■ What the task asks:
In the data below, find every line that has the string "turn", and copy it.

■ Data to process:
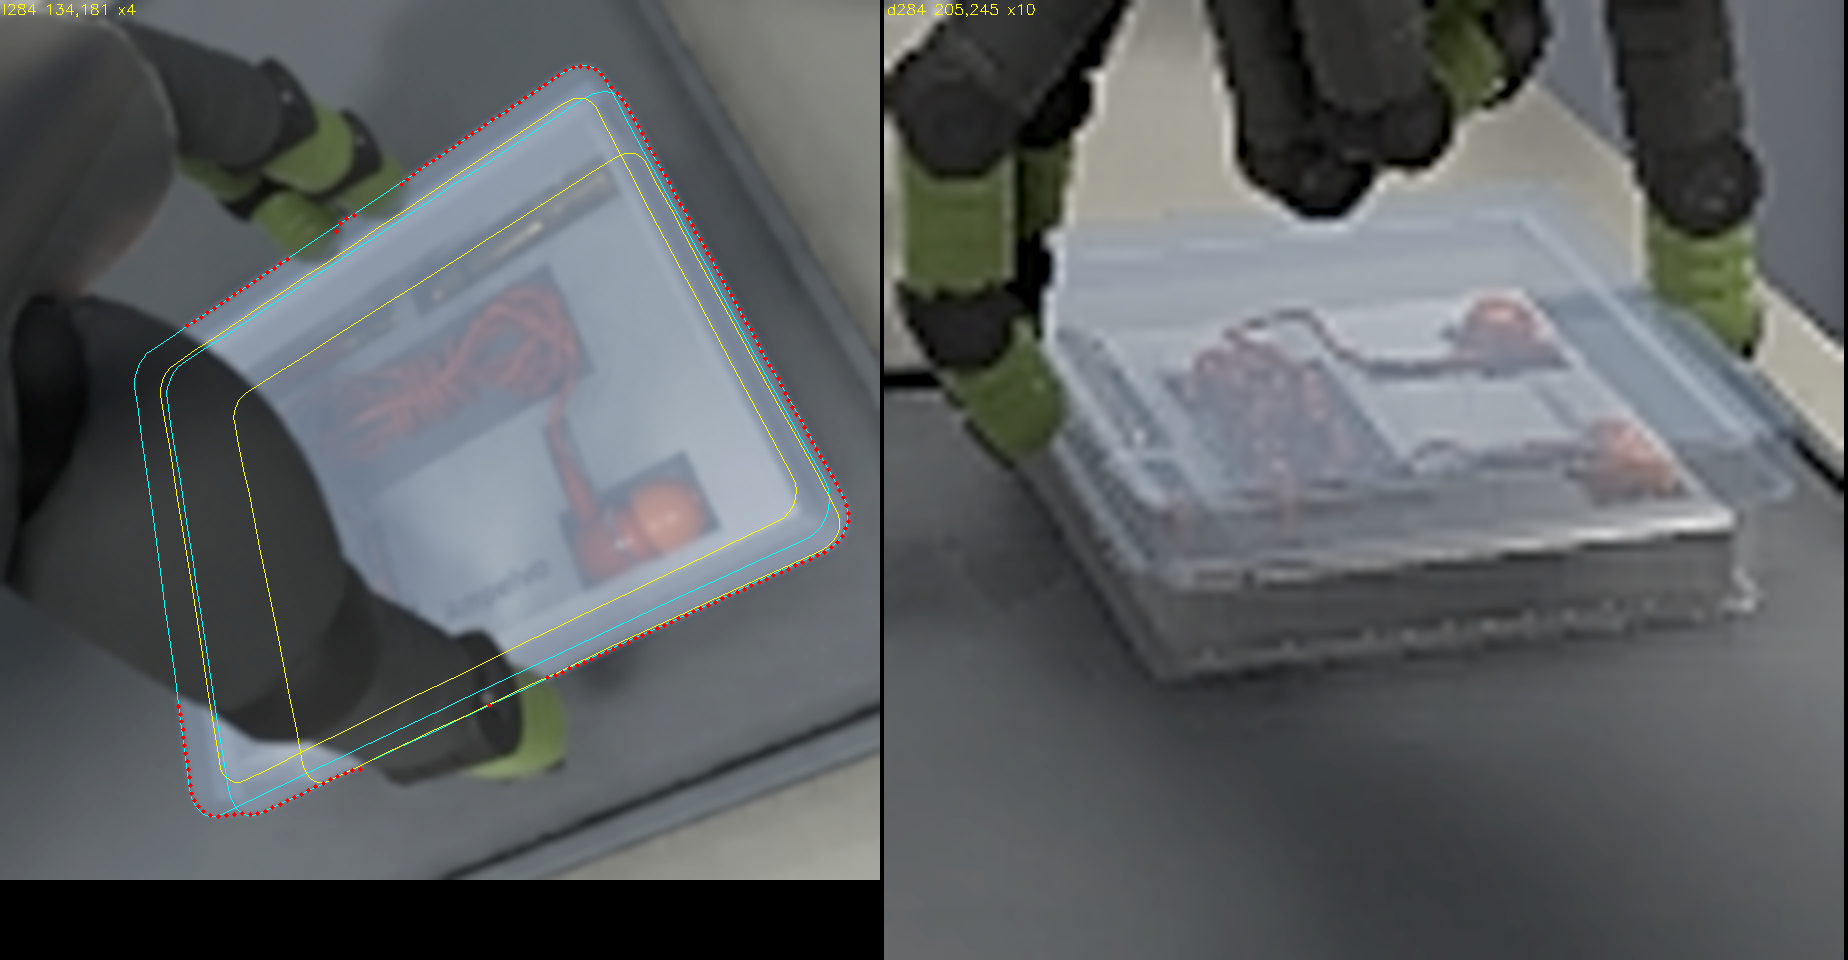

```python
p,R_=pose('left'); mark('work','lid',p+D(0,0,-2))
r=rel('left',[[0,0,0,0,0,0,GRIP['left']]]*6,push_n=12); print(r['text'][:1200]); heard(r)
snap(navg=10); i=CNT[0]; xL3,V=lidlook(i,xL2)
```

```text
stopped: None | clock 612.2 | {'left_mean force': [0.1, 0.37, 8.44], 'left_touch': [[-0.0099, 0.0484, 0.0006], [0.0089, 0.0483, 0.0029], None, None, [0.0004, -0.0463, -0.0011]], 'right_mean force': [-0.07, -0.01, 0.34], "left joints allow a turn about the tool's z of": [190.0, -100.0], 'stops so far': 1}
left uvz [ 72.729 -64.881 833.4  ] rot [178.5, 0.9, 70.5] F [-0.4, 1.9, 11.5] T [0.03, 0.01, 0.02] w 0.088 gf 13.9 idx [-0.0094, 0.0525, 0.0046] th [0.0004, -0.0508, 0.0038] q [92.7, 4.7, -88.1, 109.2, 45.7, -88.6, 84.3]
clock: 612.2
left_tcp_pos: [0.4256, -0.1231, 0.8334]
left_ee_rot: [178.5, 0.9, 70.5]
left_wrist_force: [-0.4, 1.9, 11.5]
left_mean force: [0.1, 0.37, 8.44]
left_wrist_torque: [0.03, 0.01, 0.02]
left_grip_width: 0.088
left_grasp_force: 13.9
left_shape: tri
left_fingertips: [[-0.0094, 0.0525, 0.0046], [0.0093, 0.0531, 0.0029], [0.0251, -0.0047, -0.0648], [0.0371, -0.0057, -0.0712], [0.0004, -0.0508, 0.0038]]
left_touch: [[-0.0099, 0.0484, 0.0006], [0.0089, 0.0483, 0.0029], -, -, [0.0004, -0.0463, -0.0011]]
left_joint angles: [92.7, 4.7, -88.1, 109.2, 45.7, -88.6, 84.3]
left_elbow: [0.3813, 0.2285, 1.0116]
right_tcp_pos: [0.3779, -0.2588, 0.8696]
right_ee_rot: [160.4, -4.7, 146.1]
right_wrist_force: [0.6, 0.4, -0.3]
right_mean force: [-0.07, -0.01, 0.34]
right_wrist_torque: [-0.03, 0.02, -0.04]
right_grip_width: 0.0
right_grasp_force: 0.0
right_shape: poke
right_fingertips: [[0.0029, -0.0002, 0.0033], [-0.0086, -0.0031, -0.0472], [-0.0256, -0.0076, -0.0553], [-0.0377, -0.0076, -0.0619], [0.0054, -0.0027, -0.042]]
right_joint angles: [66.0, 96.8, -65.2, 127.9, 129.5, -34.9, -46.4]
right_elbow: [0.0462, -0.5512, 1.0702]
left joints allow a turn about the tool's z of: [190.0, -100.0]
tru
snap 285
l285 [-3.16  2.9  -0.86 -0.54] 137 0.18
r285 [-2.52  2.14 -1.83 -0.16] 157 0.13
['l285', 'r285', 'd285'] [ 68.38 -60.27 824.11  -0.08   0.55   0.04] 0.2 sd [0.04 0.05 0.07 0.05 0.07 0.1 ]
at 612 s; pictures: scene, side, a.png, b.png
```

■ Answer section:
stopped: None | clock 612.2 | {'left_mean force': [0.1, 0.37, 8.44], 'left_touch': [[-0.0099, 0.0484, 0.0006], [0.0089, 0.0483, 0.0029], None, None, [0.0004, -0.0463, -0.0011]], 'right_mean force': [-0.07, -0.01, 0.34], "left joints allow a turn about the tool's z of": [190.0, -100.0], 'stops so far': 1}
left joints allow a turn about the tool's z of: [190.0, -100.0]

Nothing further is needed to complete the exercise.